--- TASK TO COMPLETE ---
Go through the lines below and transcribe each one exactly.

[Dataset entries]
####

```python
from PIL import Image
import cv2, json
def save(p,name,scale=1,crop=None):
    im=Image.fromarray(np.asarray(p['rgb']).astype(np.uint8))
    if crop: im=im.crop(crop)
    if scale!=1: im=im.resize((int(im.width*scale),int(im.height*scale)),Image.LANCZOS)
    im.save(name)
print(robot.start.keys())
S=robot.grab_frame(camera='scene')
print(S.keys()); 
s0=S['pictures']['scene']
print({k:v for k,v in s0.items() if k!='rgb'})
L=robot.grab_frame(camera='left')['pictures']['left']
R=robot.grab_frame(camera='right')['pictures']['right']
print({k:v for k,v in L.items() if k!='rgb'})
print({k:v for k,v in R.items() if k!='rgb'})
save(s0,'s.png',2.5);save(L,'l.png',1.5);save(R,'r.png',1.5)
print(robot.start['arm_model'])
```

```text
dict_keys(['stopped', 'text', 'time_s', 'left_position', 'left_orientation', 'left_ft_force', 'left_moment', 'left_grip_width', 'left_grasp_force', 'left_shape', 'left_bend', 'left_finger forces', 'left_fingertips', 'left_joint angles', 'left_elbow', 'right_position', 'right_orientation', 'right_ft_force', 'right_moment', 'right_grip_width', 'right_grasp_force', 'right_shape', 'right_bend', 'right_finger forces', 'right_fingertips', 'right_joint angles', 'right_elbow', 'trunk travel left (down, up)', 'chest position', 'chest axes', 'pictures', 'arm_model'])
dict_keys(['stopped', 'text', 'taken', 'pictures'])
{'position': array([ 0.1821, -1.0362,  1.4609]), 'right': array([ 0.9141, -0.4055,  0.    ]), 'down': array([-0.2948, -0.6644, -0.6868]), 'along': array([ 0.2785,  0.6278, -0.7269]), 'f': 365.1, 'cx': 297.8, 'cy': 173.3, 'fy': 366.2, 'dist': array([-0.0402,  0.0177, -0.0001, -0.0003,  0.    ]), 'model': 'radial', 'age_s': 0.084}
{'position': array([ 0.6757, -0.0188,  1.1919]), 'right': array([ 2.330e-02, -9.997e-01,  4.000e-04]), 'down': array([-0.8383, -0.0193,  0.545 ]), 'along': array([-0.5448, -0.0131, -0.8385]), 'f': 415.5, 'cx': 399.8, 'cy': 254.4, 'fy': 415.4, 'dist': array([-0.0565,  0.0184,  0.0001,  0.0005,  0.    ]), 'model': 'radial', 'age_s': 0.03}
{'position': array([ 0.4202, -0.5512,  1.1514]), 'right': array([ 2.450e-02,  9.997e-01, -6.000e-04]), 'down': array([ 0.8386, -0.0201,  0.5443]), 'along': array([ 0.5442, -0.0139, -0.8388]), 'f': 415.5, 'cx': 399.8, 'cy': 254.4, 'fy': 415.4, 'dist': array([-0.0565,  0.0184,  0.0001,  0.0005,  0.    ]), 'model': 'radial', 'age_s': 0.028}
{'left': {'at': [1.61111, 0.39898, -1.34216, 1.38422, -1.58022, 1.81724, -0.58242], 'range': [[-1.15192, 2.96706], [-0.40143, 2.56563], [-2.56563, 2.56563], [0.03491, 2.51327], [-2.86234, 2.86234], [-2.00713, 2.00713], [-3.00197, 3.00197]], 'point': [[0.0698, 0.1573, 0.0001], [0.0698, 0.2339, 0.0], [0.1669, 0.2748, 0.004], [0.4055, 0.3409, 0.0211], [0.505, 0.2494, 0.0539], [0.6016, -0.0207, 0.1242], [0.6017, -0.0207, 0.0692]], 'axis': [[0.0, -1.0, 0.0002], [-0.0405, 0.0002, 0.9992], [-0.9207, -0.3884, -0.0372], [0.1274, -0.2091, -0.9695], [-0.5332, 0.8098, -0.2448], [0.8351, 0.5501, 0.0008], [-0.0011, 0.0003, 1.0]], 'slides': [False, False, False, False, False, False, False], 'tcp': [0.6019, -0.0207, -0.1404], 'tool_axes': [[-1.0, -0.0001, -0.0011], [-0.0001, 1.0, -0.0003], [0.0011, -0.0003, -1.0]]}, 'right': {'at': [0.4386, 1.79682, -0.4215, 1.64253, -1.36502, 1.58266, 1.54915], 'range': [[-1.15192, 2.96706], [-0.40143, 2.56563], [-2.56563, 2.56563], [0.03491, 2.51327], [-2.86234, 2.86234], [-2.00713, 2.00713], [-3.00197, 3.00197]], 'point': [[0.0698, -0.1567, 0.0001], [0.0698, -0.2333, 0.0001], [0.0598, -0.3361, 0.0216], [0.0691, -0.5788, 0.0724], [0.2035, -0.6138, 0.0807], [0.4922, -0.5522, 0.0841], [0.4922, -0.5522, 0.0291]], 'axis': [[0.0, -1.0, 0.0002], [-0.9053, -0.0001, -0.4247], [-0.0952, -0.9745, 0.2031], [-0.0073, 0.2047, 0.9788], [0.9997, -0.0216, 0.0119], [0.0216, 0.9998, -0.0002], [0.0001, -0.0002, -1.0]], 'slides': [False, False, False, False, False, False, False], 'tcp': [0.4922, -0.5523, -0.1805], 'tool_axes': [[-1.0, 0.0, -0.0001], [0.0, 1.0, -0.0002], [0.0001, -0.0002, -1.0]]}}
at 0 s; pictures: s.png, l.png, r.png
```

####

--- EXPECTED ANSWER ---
```python
from PIL import Image
import cv2, json
def save(p,name,scale=1,crop=None):
    im=Image.fromarray(np.asarray(p['rgb']).astype(np.uint8))
    if crop: im=im.crop(crop)
    if scale!=1: im=im.resize((int(im.width*scale),int(im.height*scale)),Image.LANCZOS)
    im.save(name)
print(robot.start.keys())
S=robot.grab_frame(camera='scene')
print(S.keys()); 
s0=S['pictures']['scene']
print({k:v for k,v in s0.items() if k!='rgb'})
L=robot.grab_frame(camera='left')['pictures']['left']
R=robot.grab_frame(camera='right')['pictures']['right']
print({k:v for k,v in L.items() if k!='rgb'})
print({k:v for k,v in R.items() if k!='rgb'})
save(s0,'s.png',2.5);save(L,'l.png',1.5);save(R,'r.png',1.5)
print(robot.start['arm_model'])
```

```text
dict_keys(['stopped', 'text', 'time_s', 'left_position', 'left_orientation', 'left_ft_force', 'left_moment', 'left_grip_width', 'left_grasp_force', 'left_shape', 'left_bend', 'left_finger forces', 'left_fingertips', 'left_joint angles', 'left_elbow', 'right_position', 'right_orientation', 'right_ft_force', 'right_moment', 'right_grip_width', 'right_grasp_force', 'right_shape', 'right_bend', 'right_finger forces', 'right_fingertips', 'right_joint angles', 'right_elbow', 'trunk travel left (down, up)', 'chest position', 'chest axes', 'pictures', 'arm_model'])
dict_keys(['stopped', 'text', 'taken', 'pictures'])
{'position': array([ 0.1821, -1.0362,  1.4609]), 'right': array([ 0.9141, -0.4055,  0.    ]), 'down': array([-0.2948, -0.6644, -0.6868]), 'along': array([ 0.2785,  0.6278, -0.7269]), 'f': 365.1, 'cx': 297.8, 'cy': 173.3, 'fy': 366.2, 'dist': array([-0.0402,  0.0177, -0.0001, -0.0003,  0.    ]), 'model': 'radial', 'age_s': 0.084}
{'position': array([ 0.6757, -0.0188,  1.1919]), 'right': array([ 2.330e-02, -9.997e-01,  4.000e-04]), 'down': array([-0.8383, -0.0193,  0.545 ]), 'along': array([-0.5448, -0.0131, -0.8385]), 'f': 415.5, 'cx': 399.8, 'cy': 254.4, 'fy': 415.4, 'dist': array([-0.0565,  0.0184,  0.0001,  0.0005,  0.    ]), 'model': 'radial', 'age_s': 0.03}
{'position': array([ 0.4202, -0.5512,  1.1514]), 'right': array([ 2.450e-02,  9.997e-01, -6.000e-04]), 'down': array([ 0.8386, -0.0201,  0.5443]), 'along': array([ 0.5442, -0.0139, -0.8388]), 'f': 415.5, 'cx': 399.8, 'cy': 254.4, 'fy': 415.4, 'dist': array([-0.0565,  0.0184,  0.0001,  0.0005,  0.    ]), 'model': 'radial', 'age_s': 0.028}
{'left': {'at': [1.61111, 0.39898, -1.34216, 1.38422, -1.58022, 1.81724, -0.58242], 'range': [[-1.15192, 2.96706], [-0.40143, 2.56563], [-2.56563, 2.56563], [0.03491, 2.51327], [-2.86234, 2.86234], [-2.00713, 2.00713], [-3.00197, 3.00197]], 'point': [[0.0698, 0.1573, 0.0001], [0.0698, 0.2339, 0.0], [0.1669, 0.2748, 0.004], [0.4055, 0.3409, 0.0211], [0.505, 0.2494, 0.0539], [0.6016, -0.0207, 0.1242], [0.6017, -0.0207, 0.0692]], 'axis': [[0.0, -1.0, 0.0002], [-0.0405, 0.0002, 0.9992], [-0.9207, -0.3884, -0.0372], [0.1274, -0.2091, -0.9695], [-0.5332, 0.8098, -0.2448], [0.8351, 0.5501, 0.0008], [-0.0011, 0.0003, 1.0]], 'slides': [False, False, False, False, False, False, False], 'tcp': [0.6019, -0.0207, -0.1404], 'tool_axes': [[-1.0, -0.0001, -0.0011], [-0.0001, 1.0, -0.0003], [0.0011, -0.0003, -1.0]]}, 'right': {'at': [0.4386, 1.79682, -0.4215, 1.64253, -1.36502, 1.58266, 1.54915], 'range': [[-1.15192, 2.96706], [-0.40143, 2.56563], [-2.56563, 2.56563], [0.03491, 2.51327], [-2.86234, 2.86234], [-2.00713, 2.00713], [-3.00197, 3.00197]], 'point': [[0.0698, -0.1567, 0.0001], [0.0698, -0.2333, 0.0001], [0.0598, -0.3361, 0.0216], [0.0691, -0.5788, 0.0724], [0.2035, -0.6138, 0.0807], [0.4922, -0.5522, 0.0841], [0.4922, -0.5522, 0.0291]], 'axis': [[0.0, -1.0, 0.0002], [-0.9053, -0.0001, -0.4247], [-0.0952, -0.9745, 0.2031], [-0.0073, 0.2047, 0.9788], [0.9997, -0.0216, 0.0119], [0.0216, 0.9998, -0.0002], [0.0001, -0.0002, -1.0]], 'slides': [False, False, False, False, False, False, False], 'tcp': [0.4922, -0.5523, -0.1805], 'tool_axes': [[-1.0, 0.0, -0.0001], [0.0, 1.0, -0.0002], [0.0001, -0.0002, -1.0]]}}
at 0 s; pictures: s.png, l.png, r.png
```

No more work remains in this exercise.